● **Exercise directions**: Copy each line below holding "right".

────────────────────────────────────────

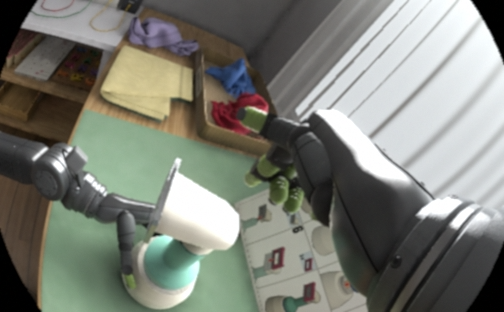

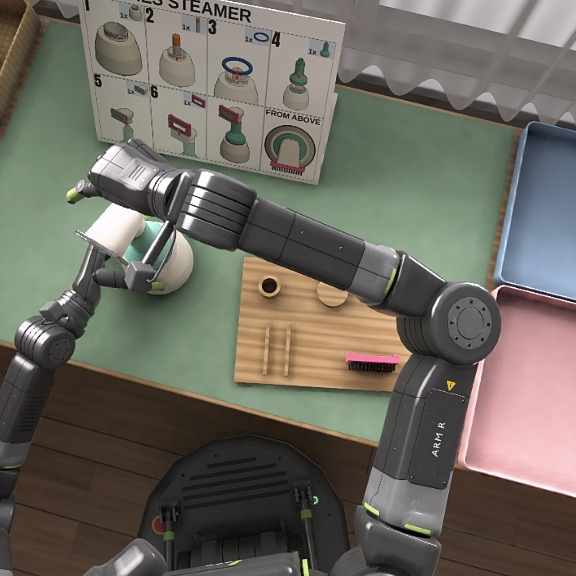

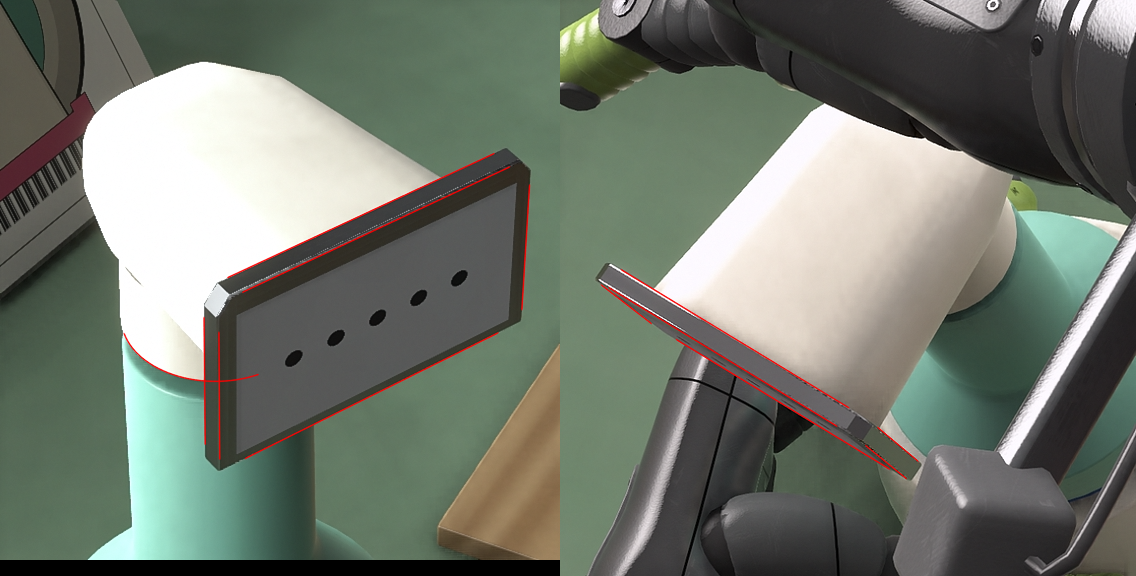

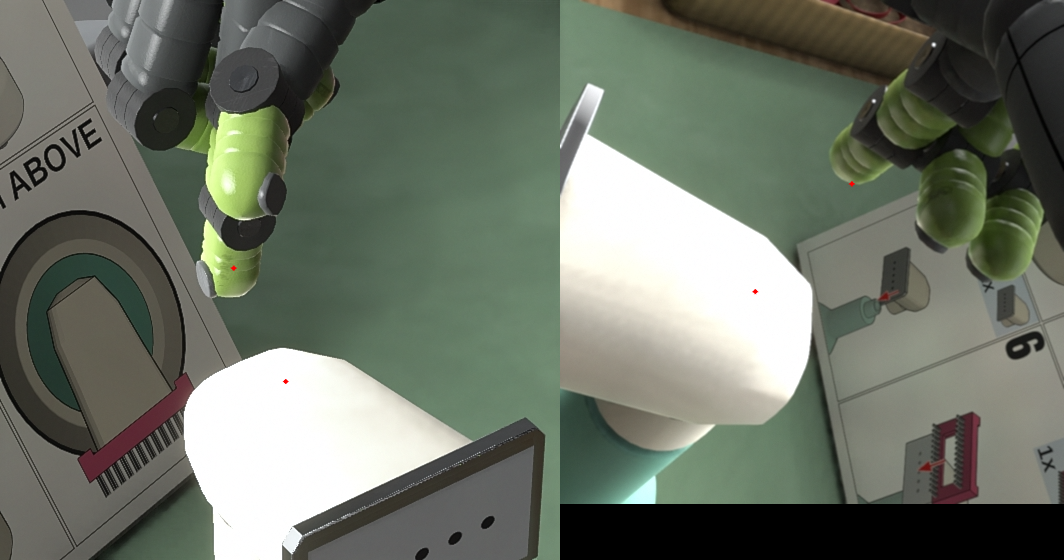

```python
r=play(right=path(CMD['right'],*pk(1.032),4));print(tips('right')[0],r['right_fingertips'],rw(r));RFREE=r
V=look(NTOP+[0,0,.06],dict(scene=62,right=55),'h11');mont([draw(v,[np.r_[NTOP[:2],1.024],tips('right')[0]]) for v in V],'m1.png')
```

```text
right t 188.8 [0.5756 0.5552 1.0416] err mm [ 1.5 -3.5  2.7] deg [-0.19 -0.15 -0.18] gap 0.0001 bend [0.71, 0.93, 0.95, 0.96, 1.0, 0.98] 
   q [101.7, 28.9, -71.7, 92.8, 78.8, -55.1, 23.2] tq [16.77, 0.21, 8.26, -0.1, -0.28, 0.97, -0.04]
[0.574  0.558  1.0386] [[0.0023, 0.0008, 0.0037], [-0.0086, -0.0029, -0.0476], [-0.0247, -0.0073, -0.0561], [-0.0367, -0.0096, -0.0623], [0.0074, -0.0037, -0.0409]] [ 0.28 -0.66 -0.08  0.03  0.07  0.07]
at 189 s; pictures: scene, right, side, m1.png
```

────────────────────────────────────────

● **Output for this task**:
r=play(right=path(CMD['right'],*pk(1.032),4));print(tips('right')[0],r['right_fingertips'],rw(r));RFREE=r
V=look(NTOP+[0,0,.06],dict(scene=62,right=55),'h11');mont([draw(v,[np.r_[NTOP[:2],1.024],tips('right')[0]]) for v in V],'m1.png')
right t 188.8 [0.5756 0.5552 1.0416] err mm [ 1.5 -3.5  2.7] deg [-0.19 -0.15 -0.18] gap 0.0001 bend [0.71, 0.93, 0.95, 0.96, 1.0, 0.98] 
at 189 s; pictures: scene, right, side, m1.png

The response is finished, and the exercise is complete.